Basically, eMobility is only one of the many levers for the company to make logistics more efficient and thus more sustainable. The Group is, therefore, working intensively on various levers, such as the involvement in the production of alternative fuels, the optimization of its routes and energy efficiency in its buildings.
The refocusing of StreetScooter – a change outside of the company’s core businesses – is expected to result in one-off charges of EUR 300-400 million for the current financial year. The impact on the cash flow, however, will be limited.
The 2020 guidance for a Group EBIT of more than EUR 5.0 billion is hence as of now excluding any still to be quantified effect induced by Corona implications, as well as the above-mentioned charges related to the decision on StreetScooter. 2022 guidance for a Group EBIT of minimum EUR 5.3 billion is not at all affected by this.
As the guidance update is taking an advance on the publication of 2019 full-year results planned for March 10th, the Group also publishes the following key numbers of the preliminary closure of FY2019 accounts:
Deutsche Post DHL Group continued to post profitable growth during the past financial year. Group revenue was up 2.9% year on year to EUR 63.3 billion, with all five divisions contributing to this positive performance.
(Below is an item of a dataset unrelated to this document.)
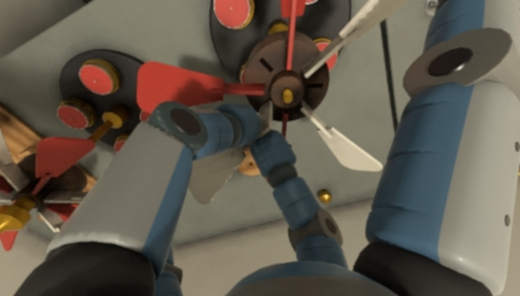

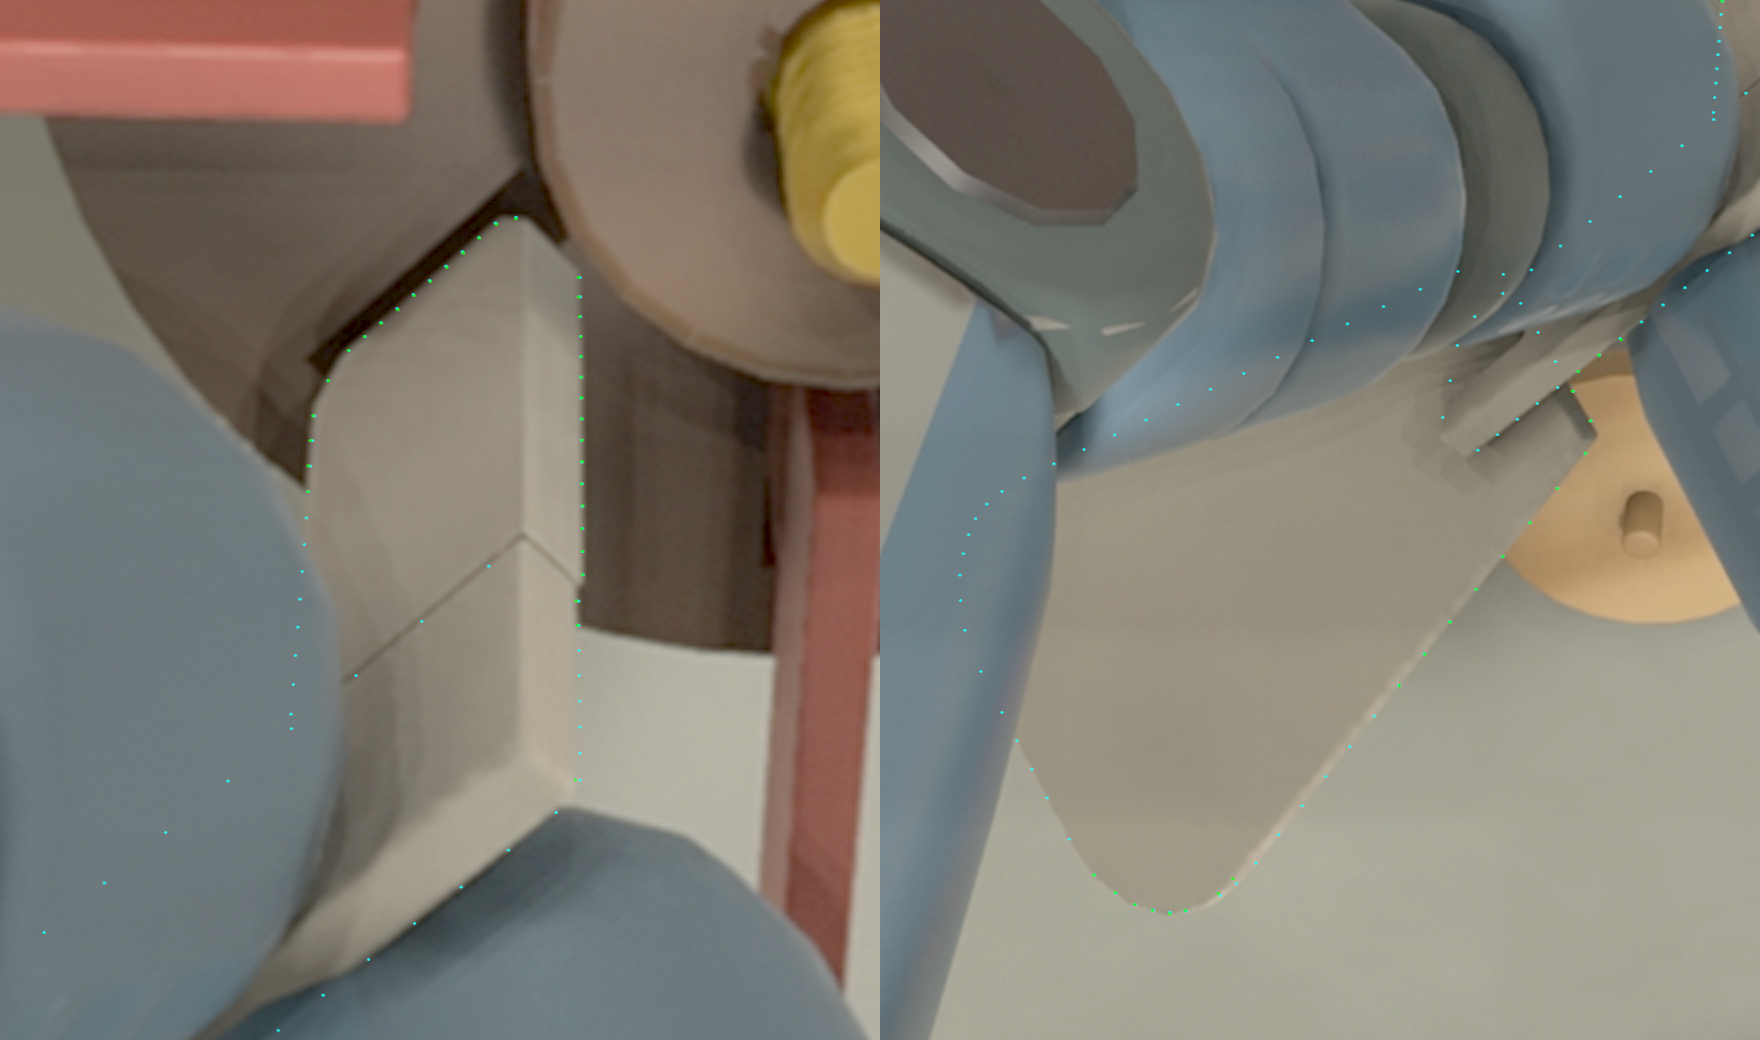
The Group’s operating profit (EBIT) improved significantly (+30.6%) compared with the previous year in which earnings were impacted by one-time effects. Group EBIT reached EUR 4.13 billion, which is well within the range of EUR 4.0 to 4.3 billion targeted for 2019 by Deutsche Post DHL Group. The Post & Parcel Germany division contributed EUR 1.23 billion to earnings (forecast: EUR 1.1 to 1.3 billion). The DHL divisions generated total EBIT of EUR 3.4 billion (forecast: EUR 3.4 to 3.5 billion). EUR 2.039 billion of which are attributable to the Express division, EUR 521 million to Global Forwarding Freight and EUR 912 million to Supply Chain. The division eCommerce Solutions recorded a result of EUR -51 million, while the result for Corporate Functions came in at EUR -523 million.
„We have reached record earnings in 2019 despite the challenging macroeconomic environment. All divisions continued to grow, and we took a big step forward with regards to our profitability”, said Frank Appel.
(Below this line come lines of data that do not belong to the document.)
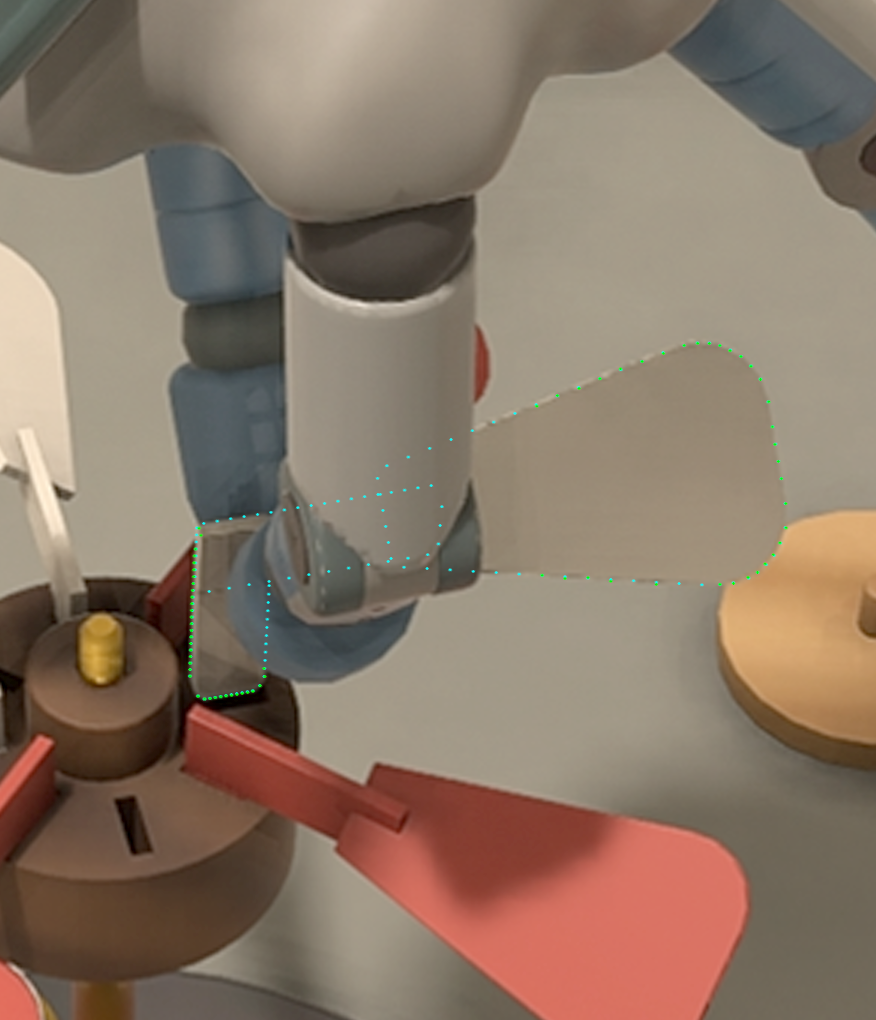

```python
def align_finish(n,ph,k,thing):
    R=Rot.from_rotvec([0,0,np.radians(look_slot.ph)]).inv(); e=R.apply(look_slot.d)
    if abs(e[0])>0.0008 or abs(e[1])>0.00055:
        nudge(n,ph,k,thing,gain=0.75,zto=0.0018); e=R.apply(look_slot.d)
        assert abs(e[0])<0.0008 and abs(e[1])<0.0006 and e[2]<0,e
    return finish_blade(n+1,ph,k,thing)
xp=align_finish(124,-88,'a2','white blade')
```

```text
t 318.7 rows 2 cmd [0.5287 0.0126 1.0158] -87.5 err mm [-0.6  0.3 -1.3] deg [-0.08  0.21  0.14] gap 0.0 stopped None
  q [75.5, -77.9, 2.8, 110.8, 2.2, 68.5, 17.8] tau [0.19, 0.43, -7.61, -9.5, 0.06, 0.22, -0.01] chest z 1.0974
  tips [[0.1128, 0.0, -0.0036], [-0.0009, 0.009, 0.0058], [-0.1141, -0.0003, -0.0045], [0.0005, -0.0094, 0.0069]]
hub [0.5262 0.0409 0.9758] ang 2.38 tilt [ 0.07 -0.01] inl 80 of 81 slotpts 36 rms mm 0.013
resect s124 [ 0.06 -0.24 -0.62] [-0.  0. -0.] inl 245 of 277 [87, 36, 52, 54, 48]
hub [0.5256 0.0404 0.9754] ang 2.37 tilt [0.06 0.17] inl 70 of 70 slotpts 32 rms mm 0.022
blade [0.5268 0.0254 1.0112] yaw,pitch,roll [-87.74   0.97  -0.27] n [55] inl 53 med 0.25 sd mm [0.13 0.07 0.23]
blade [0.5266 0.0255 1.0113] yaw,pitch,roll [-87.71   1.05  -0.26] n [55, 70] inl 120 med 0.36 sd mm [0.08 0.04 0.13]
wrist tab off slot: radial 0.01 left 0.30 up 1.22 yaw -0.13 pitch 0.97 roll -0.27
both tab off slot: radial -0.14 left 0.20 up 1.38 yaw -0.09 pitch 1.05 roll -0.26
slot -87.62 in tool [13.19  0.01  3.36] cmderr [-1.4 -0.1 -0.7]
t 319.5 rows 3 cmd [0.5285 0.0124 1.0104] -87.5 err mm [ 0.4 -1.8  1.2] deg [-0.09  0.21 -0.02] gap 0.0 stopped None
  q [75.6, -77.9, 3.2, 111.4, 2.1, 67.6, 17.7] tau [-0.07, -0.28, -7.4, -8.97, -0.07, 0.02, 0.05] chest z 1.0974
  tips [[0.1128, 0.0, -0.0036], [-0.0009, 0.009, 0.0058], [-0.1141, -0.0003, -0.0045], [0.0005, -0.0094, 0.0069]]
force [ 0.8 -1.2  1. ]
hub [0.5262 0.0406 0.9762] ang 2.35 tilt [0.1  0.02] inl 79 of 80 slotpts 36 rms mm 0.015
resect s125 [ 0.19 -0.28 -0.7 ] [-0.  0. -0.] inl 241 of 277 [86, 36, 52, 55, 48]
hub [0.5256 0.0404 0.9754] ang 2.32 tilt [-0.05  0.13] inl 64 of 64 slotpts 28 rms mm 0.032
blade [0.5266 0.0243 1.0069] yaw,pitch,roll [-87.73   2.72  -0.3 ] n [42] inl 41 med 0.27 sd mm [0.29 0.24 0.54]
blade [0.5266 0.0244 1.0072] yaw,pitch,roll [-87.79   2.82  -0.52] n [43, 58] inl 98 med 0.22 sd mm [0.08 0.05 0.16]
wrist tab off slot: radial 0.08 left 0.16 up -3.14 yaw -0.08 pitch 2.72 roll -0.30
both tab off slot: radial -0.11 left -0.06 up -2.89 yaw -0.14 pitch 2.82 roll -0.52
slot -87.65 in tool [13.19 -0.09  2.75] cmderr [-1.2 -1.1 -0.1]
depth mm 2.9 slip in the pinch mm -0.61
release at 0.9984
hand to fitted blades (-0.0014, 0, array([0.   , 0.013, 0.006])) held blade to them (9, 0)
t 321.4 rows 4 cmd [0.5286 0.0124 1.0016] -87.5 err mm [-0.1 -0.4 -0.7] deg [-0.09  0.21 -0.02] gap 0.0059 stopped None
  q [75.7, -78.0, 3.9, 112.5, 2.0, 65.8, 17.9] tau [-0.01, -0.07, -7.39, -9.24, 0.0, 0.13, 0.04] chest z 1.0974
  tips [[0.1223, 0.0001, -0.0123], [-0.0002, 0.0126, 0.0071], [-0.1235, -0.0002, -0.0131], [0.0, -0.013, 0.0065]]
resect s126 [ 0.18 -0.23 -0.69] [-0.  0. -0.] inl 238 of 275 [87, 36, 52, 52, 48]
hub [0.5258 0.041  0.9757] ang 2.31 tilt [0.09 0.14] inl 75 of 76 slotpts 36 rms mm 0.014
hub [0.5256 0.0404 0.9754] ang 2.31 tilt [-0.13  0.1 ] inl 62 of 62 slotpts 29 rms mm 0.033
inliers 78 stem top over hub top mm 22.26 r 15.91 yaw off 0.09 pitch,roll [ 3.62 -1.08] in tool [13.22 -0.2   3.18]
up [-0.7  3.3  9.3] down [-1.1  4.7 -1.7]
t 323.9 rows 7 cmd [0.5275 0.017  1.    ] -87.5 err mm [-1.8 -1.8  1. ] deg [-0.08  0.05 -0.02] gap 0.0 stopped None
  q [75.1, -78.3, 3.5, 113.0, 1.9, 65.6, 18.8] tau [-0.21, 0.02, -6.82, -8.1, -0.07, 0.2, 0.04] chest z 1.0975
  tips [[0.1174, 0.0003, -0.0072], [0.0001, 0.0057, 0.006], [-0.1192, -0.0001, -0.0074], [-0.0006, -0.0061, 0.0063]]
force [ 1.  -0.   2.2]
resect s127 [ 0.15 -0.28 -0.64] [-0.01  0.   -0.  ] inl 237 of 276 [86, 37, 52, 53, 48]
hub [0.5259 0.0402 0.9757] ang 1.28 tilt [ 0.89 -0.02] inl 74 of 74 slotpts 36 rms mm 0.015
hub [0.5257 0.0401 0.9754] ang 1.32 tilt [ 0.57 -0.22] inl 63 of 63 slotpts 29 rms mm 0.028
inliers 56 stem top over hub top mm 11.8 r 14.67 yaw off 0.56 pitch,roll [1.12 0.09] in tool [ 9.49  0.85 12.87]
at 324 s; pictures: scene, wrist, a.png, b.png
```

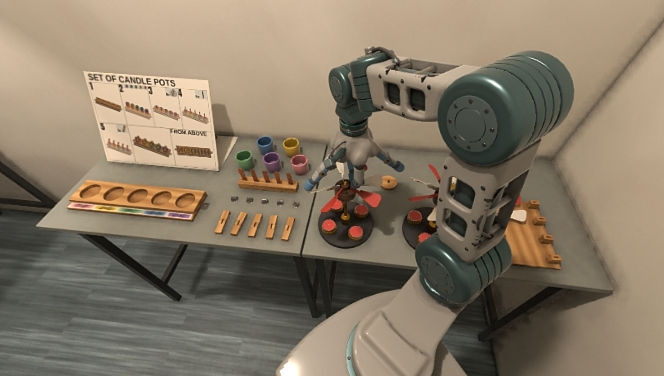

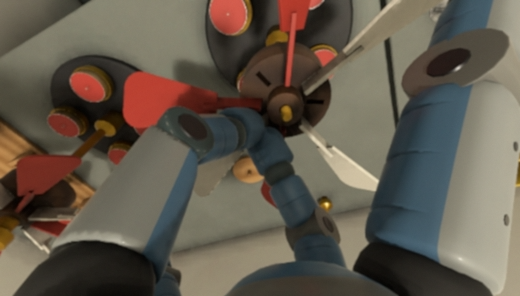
Deutsche Post DHL Group continued to invest heavily in profitable growth in the past financial year, spending a total of EUR 3.6 billion across all divisions – approximately EUR 1 billion more than in the prior year. This includes EUR 1.1 billion for the debt-financed renewal of the Express division’s aircraft fleet. The new machines are 18 percent more efficient and thus also contribute to the group’s sustainability goals.
Despite higher Capex spending, cash flow performed very well in the past financial year. Free cash flow was EUR 867 million, well above the figure of more than EUR 500 million projected for 2019. The Group had anticipated lower cash inflows in 2019 (previous year: EUR 1.1 billion) due to higher cash outflows for revamping the aircraft fleet at Express.